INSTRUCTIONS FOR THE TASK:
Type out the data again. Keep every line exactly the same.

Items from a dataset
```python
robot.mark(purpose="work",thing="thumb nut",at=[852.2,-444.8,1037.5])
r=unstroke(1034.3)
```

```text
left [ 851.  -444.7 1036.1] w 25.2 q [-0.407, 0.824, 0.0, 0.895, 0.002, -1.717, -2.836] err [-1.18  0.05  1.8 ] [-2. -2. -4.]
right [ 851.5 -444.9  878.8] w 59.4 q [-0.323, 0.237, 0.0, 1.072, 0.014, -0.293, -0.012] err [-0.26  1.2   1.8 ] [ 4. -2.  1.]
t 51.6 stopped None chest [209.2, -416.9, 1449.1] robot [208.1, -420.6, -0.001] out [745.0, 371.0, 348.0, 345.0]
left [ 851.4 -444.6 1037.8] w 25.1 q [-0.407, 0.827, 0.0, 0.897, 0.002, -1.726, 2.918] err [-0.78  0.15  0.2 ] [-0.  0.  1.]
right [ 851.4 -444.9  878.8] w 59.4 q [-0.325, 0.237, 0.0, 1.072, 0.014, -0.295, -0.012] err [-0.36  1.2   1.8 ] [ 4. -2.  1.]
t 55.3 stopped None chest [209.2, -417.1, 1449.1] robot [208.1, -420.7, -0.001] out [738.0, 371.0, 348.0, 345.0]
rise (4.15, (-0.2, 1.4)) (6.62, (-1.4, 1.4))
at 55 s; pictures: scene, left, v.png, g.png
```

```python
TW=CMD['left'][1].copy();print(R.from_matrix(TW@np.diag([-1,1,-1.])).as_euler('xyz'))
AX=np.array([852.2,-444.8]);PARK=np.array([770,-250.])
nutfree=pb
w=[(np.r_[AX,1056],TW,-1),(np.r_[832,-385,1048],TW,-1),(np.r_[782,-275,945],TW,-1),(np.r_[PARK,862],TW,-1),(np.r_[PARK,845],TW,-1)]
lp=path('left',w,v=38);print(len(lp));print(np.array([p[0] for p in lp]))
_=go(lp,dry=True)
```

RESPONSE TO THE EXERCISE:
```python
robot.mark(purpose="work",thing="thumb nut",at=[852.2,-444.8,1037.5])
r=unstroke(1034.3)
```

```text
left [ 851.  -444.7 1036.1] w 25.2 q [-0.407, 0.824, 0.0, 0.895, 0.002, -1.717, -2.836] err [-1.18  0.05  1.8 ] [-2. -2. -4.]
right [ 851.5 -444.9  878.8] w 59.4 q [-0.323, 0.237, 0.0, 1.072, 0.014, -0.293, -0.012] err [-0.26  1.2   1.8 ] [ 4. -2.  1.]
t 51.6 stopped None chest [209.2, -416.9, 1449.1] robot [208.1, -420.6, -0.001] out [745.0, 371.0, 348.0, 345.0]
left [ 851.4 -444.6 1037.8] w 25.1 q [-0.407, 0.827, 0.0, 0.897, 0.002, -1.726, 2.918] err [-0.78  0.15  0.2 ] [-0.  0.  1.]
right [ 851.4 -444.9  878.8] w 59.4 q [-0.325, 0.237, 0.0, 1.072, 0.014, -0.295, -0.012] err [-0.36  1.2   1.8 ] [ 4. -2.  1.]
t 55.3 stopped None chest [209.2, -417.1, 1449.1] robot [208.1, -420.7, -0.001] out [738.0, 371.0, 348.0, 345.0]
rise (4.15, (-0.2, 1.4)) (6.62, (-1.4, 1.4))
at 55 s; pictures: scene, left, v.png, g.png
```

```python
TW=CMD['left'][1].copy();print(R.from_matrix(TW@np.diag([-1,1,-1.])).as_euler('xyz'))
AX=np.array([852.2,-444.8]);PARK=np.array([770,-250.])
nutfree=pb
w=[(np.r_[AX,1056],TW,-1),(np.r_[832,-385,1048],TW,-1),(np.r_[782,-275,945],TW,-1),(np.r_[PARK,862],TW,-1),(np.r_[PARK,845],TW,-1)]
lp=path('left',w,v=38);print(len(lp));print(np.array([p[0] for p in lp]))
_=go(lp,dry=True)
```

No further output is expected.